„Man zieht an einem Strick“, sagt Pastor Martin Hufelschulte und tut genau das. Hinter ihm erklingt ein heller Ton, als der Klöppel an die Glockenwand anschlägt. Hufelschulte, der seit diesem Jahr auch Glockensachverständiger im Erzbistum Paderborn ist, braucht kaum Kraft, um den kiloschweren Klöppel zu bewegen, weil er ihn zuvor „ungefähr eine Faustbreit“ an die Glockenwandung herangespannt habe. So haben er und die anderen Mitglieder des Beier-Teams acht Glocken der Kirche St. Cäcilia präpariert und können nun Rhythmen oder Melodien auf ihnen spielen. Damit ist eine jahrhundertealte Tradition eigentlich schon erklärt: das Beiern. Doch keine Erklärung reicht an das Gefühl heran, unten am Fuß des Kirchturms zu stehen und zuzuhören, wie sich aus einzelnen Tönen langsam bekannte Kirchen- und Adventslieder formen.
Eine alte Tradition
In Westönnen, einem Ortsteil von Werl im Kreis Soest, wird an der Kirche St. Cäcilia das Beiern lebendig gehalten. Glockenläuten ist den meisten Menschen ein Begriff – Beiern hingegen weniger. Das Beiern unterscheidet sich vom Läuten in zwei Punkten: Zum einen schwingen beim Läuten Glocke und Klöppel, beim Beiern steht die Glocke still. Zum anderen wird beim Beiern der nah an die Glockeninnenwand herangezogene Klöppel von Hand bewegt, was den Ton erzeugt.

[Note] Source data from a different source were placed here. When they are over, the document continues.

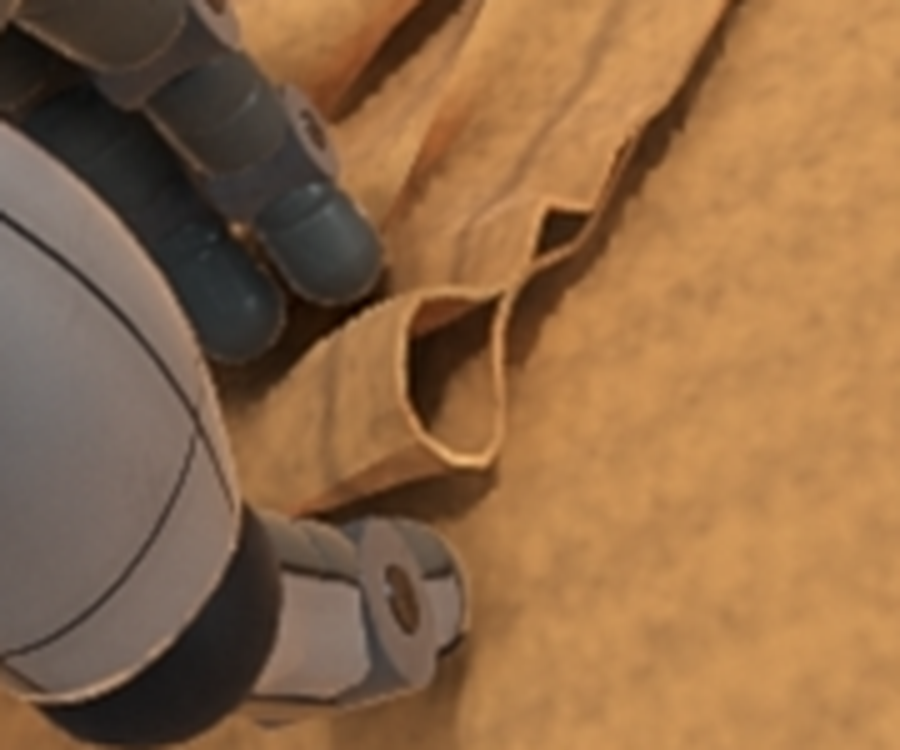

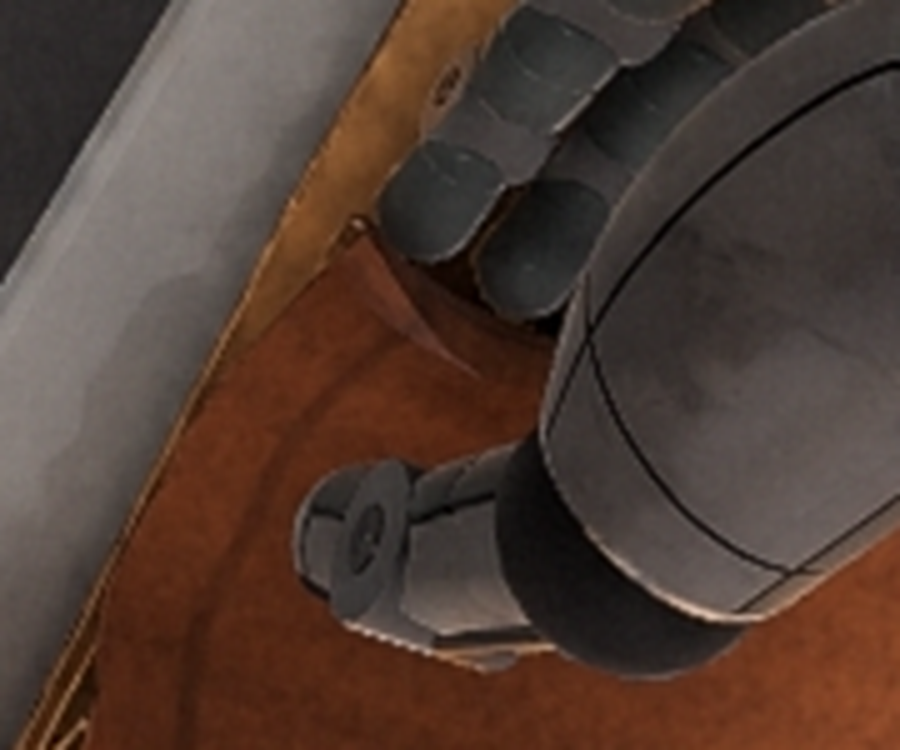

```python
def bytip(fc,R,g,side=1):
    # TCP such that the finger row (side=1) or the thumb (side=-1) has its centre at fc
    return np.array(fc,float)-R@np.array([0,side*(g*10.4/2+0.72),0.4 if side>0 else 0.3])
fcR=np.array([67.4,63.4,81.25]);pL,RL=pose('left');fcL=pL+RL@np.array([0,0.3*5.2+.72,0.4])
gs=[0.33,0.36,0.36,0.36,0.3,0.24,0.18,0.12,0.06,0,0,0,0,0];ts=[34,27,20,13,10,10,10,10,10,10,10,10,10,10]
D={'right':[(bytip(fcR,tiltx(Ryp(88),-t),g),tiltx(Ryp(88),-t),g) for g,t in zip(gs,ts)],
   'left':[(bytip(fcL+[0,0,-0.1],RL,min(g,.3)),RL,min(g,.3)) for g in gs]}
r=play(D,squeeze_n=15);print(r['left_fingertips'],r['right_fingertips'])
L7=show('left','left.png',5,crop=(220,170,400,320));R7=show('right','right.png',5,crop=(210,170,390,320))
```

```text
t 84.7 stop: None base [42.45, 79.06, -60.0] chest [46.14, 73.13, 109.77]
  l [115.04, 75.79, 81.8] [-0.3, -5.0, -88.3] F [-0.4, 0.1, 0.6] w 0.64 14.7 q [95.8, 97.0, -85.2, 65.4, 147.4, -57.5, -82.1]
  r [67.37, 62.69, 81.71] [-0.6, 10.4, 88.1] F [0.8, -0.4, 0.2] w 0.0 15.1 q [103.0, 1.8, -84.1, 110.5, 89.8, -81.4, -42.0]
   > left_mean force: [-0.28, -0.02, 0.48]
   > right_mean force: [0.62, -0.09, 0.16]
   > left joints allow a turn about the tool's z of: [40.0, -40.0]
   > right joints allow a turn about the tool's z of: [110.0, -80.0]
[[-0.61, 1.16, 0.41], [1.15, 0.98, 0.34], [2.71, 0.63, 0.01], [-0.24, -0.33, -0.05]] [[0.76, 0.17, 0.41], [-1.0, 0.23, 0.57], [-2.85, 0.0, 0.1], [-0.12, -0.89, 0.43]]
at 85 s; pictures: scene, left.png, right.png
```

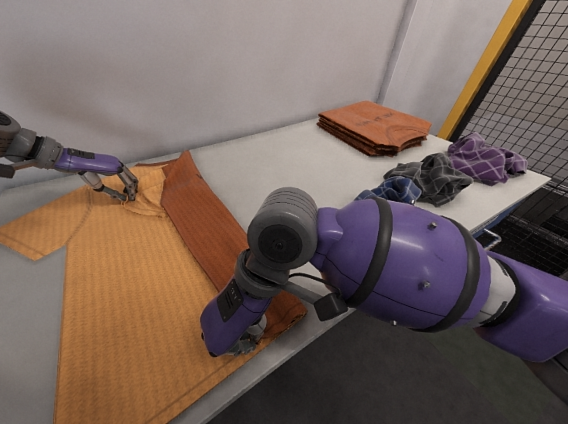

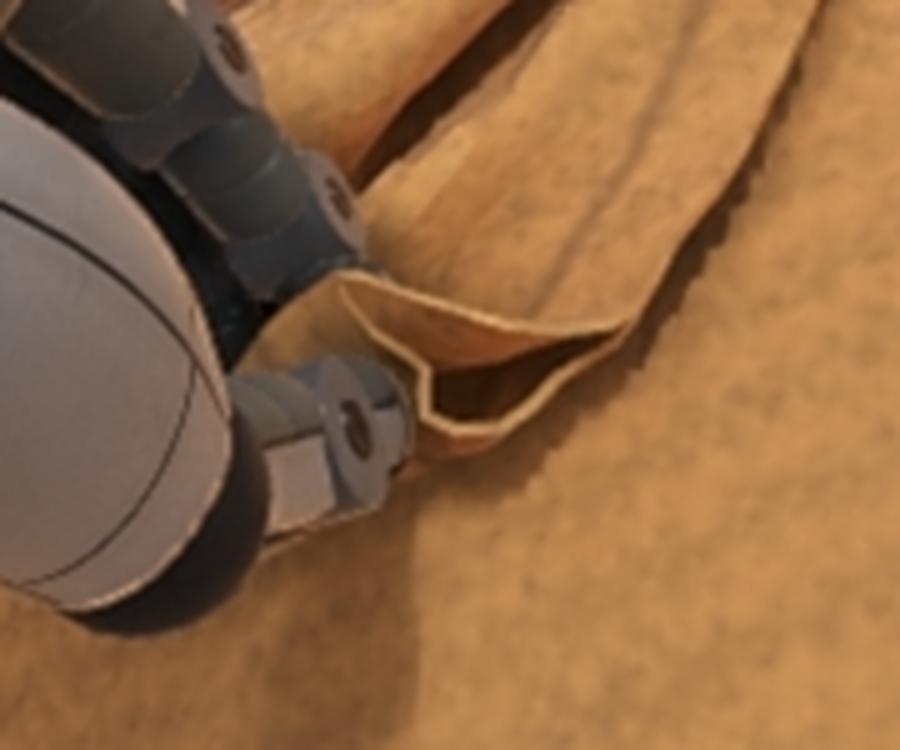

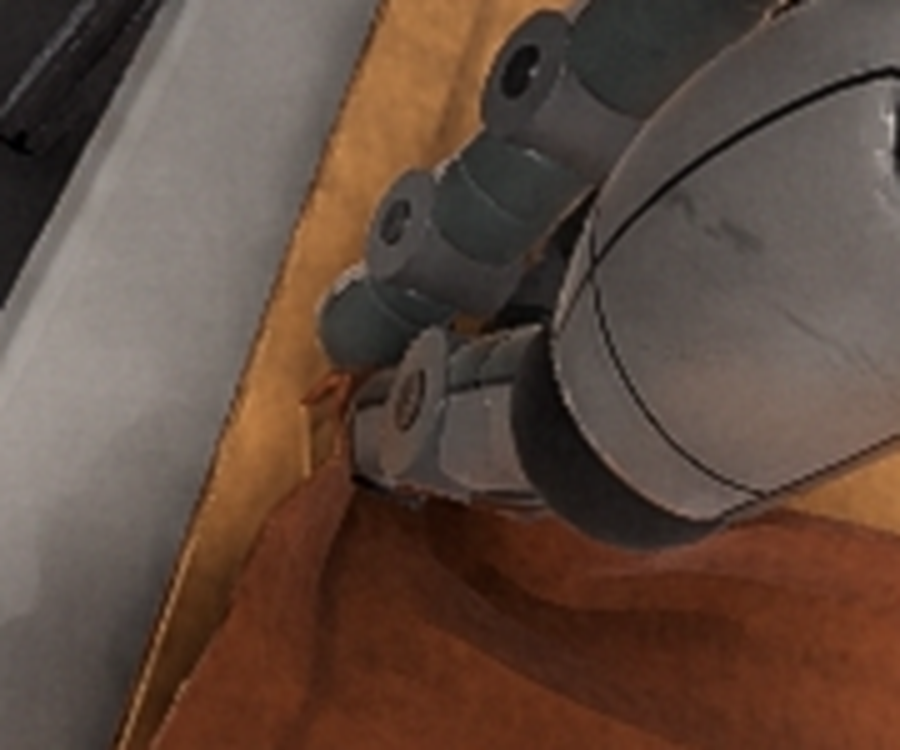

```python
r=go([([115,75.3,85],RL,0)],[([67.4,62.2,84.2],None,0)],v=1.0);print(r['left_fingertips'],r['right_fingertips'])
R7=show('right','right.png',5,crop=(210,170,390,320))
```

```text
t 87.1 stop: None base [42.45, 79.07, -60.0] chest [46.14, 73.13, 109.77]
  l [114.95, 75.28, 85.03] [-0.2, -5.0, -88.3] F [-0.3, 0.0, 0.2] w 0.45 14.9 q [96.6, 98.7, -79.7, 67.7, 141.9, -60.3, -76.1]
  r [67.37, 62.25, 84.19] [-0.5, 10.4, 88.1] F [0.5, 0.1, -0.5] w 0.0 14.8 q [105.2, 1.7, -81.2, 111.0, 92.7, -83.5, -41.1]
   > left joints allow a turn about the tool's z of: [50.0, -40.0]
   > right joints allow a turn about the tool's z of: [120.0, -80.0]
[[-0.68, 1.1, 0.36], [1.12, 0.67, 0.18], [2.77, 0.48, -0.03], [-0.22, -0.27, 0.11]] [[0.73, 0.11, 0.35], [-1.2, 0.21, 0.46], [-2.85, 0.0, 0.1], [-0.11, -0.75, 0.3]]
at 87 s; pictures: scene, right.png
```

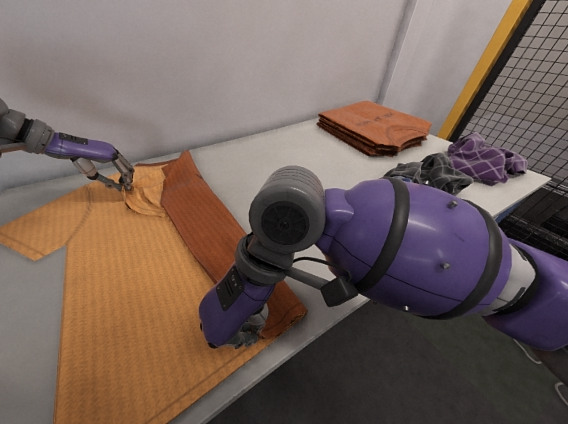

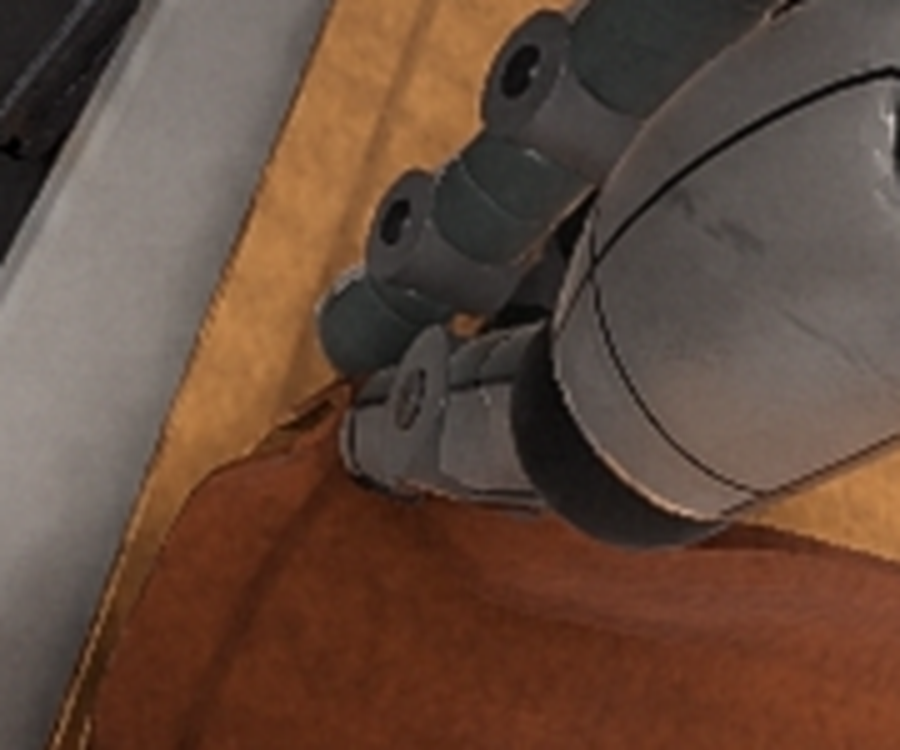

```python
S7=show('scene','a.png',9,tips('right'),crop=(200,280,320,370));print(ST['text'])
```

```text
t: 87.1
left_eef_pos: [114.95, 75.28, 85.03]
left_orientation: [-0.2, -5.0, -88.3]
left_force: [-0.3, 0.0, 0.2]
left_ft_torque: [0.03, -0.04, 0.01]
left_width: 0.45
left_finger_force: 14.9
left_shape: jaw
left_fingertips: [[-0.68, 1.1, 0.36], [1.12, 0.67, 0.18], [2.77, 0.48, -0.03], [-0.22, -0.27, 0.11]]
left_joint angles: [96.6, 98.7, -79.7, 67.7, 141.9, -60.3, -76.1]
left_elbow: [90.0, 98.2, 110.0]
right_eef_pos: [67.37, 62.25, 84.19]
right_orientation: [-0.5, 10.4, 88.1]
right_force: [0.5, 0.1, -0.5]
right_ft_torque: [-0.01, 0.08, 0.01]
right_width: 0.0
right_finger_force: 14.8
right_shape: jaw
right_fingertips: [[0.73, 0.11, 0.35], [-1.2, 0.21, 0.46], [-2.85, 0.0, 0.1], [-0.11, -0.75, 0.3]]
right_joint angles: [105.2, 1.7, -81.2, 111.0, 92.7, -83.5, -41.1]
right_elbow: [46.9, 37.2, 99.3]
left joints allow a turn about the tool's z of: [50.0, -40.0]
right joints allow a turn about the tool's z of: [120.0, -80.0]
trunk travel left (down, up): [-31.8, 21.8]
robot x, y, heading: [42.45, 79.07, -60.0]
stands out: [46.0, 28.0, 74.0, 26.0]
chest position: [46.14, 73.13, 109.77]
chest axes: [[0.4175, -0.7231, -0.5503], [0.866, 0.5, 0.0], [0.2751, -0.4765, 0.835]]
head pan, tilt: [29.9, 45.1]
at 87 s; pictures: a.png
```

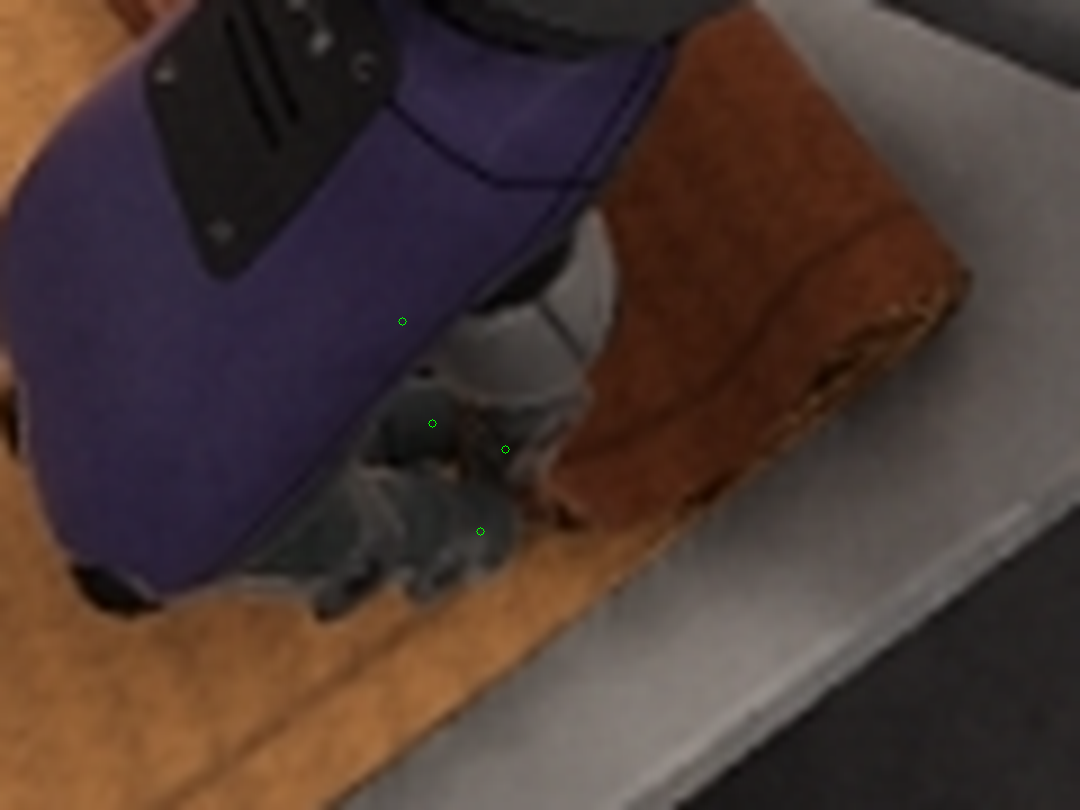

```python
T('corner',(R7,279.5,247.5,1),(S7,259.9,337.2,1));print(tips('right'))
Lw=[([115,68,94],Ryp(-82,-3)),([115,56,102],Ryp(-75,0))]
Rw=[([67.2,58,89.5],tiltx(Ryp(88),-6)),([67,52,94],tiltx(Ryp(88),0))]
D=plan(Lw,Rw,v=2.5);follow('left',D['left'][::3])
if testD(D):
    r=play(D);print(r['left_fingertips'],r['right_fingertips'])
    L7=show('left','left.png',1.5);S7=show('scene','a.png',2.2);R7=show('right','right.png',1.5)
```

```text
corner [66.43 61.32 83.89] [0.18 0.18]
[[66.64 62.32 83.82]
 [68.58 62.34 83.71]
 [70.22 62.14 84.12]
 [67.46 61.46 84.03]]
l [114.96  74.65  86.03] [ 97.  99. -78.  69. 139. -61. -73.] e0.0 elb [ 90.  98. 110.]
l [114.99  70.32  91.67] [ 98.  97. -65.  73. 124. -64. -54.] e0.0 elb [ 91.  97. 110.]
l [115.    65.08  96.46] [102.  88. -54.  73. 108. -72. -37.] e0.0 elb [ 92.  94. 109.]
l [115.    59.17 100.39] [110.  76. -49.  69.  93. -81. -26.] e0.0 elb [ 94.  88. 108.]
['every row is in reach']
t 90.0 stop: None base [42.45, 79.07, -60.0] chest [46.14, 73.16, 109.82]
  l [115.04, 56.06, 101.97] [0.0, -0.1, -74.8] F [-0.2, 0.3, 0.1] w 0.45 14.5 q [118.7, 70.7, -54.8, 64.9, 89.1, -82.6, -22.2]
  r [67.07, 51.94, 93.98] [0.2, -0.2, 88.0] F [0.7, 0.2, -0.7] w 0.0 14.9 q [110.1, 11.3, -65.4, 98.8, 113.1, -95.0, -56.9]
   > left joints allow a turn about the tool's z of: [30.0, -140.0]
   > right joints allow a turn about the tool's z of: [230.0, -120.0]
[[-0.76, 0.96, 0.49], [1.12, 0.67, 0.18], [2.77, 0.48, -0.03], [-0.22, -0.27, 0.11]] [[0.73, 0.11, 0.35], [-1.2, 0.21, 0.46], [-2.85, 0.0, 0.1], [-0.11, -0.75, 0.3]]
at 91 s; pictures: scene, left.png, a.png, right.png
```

Einst war das Beiern in vielen Gemeinden des Erzbistums Paderborn verbreitet, weil das manuelle Läuten der schweren Glocken sehr anstrengend war. Bis etwa 1958 war das auch in Westönnen so. Dann wurde eine elektrische Läutemaschine eingebaut, mit der die Glocken ohne menschlichen Kraftaufwand geläutet werden konnten. Beiern konnte die Maschine allerdings nicht. Der Brauch geriet schon bald in Vergessenheit.